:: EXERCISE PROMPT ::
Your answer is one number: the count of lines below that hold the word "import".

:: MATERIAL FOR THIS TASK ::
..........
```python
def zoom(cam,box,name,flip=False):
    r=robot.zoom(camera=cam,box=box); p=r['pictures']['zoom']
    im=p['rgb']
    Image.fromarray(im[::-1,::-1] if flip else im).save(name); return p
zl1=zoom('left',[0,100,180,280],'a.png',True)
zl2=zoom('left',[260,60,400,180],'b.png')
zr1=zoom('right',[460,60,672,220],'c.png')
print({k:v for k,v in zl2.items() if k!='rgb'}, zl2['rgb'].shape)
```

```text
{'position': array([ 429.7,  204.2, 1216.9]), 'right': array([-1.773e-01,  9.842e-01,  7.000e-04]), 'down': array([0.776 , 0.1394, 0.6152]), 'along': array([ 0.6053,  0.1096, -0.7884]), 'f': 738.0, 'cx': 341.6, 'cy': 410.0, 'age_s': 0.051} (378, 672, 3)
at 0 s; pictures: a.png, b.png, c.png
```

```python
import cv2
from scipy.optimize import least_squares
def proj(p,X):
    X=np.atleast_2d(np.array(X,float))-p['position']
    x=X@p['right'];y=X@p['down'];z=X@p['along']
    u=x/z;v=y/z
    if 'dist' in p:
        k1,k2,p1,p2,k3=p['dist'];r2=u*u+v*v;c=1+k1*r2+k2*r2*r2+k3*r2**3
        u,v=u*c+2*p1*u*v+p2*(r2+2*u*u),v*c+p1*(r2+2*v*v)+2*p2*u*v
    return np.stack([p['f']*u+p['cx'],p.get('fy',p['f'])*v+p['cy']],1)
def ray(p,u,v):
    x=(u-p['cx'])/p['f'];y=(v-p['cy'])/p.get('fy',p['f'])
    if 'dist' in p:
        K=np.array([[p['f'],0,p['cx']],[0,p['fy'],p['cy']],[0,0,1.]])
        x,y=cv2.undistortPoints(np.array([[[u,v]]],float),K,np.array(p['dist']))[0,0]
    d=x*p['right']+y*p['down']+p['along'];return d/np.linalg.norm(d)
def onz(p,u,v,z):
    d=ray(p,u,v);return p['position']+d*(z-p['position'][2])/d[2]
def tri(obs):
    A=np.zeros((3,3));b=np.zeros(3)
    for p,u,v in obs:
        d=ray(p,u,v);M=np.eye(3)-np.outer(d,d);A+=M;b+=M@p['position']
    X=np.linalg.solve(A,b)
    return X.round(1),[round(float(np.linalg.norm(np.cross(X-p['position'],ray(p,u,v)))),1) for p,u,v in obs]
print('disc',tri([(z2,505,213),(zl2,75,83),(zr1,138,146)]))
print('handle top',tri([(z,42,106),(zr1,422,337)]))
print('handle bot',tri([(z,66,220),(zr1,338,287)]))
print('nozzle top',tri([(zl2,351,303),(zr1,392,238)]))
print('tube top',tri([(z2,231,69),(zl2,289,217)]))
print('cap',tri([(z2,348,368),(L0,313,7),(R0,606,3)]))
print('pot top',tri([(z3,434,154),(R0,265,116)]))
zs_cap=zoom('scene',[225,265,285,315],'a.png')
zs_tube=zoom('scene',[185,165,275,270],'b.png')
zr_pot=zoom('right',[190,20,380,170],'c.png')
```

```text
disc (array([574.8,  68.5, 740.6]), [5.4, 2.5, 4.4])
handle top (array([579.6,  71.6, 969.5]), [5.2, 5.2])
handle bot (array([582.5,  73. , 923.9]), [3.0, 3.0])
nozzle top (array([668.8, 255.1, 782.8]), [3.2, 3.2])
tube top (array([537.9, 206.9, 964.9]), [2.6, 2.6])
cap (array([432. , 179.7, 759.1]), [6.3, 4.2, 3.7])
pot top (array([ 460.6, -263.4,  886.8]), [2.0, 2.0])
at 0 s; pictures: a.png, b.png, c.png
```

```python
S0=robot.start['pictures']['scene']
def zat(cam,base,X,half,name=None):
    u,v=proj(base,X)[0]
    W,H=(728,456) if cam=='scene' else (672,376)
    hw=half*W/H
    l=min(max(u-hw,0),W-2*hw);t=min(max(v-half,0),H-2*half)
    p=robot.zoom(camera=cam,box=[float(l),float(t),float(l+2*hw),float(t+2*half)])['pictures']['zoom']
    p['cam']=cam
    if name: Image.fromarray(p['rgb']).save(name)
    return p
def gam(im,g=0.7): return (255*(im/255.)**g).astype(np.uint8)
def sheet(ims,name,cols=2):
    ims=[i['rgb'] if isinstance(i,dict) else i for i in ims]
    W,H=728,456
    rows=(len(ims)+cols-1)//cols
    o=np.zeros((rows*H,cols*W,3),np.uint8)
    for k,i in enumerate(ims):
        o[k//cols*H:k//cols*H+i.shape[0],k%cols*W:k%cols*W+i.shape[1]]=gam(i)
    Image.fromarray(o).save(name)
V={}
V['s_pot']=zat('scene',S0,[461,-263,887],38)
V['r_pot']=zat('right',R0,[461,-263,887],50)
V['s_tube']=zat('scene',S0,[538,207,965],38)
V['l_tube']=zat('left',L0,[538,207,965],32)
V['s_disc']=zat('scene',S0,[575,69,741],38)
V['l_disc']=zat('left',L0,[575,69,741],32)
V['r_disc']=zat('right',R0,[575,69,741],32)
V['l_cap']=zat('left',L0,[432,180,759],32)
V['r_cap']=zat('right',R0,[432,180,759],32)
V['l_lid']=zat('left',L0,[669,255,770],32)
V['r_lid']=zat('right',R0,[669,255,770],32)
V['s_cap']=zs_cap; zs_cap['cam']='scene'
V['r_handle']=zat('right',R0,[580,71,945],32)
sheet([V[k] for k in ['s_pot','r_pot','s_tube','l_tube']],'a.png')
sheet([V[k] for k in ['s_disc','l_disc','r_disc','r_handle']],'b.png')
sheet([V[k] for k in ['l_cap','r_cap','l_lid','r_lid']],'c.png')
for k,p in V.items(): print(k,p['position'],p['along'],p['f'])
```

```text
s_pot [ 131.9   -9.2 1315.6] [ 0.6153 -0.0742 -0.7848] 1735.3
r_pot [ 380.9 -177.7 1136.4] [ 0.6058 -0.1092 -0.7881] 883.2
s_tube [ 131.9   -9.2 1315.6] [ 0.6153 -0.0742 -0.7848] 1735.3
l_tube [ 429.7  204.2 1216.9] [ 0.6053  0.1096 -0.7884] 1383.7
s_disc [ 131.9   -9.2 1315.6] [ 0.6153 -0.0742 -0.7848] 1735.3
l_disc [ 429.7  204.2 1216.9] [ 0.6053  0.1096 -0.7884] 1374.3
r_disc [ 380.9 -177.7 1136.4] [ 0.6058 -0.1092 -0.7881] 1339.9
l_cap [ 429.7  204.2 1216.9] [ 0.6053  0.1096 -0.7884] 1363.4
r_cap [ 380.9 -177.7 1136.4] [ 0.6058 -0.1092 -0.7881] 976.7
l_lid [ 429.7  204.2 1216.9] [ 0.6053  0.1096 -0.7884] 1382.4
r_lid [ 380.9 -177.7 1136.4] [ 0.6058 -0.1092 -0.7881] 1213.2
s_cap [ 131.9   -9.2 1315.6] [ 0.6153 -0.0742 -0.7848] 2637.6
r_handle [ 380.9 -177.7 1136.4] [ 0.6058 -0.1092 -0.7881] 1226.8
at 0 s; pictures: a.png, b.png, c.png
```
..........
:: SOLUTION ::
2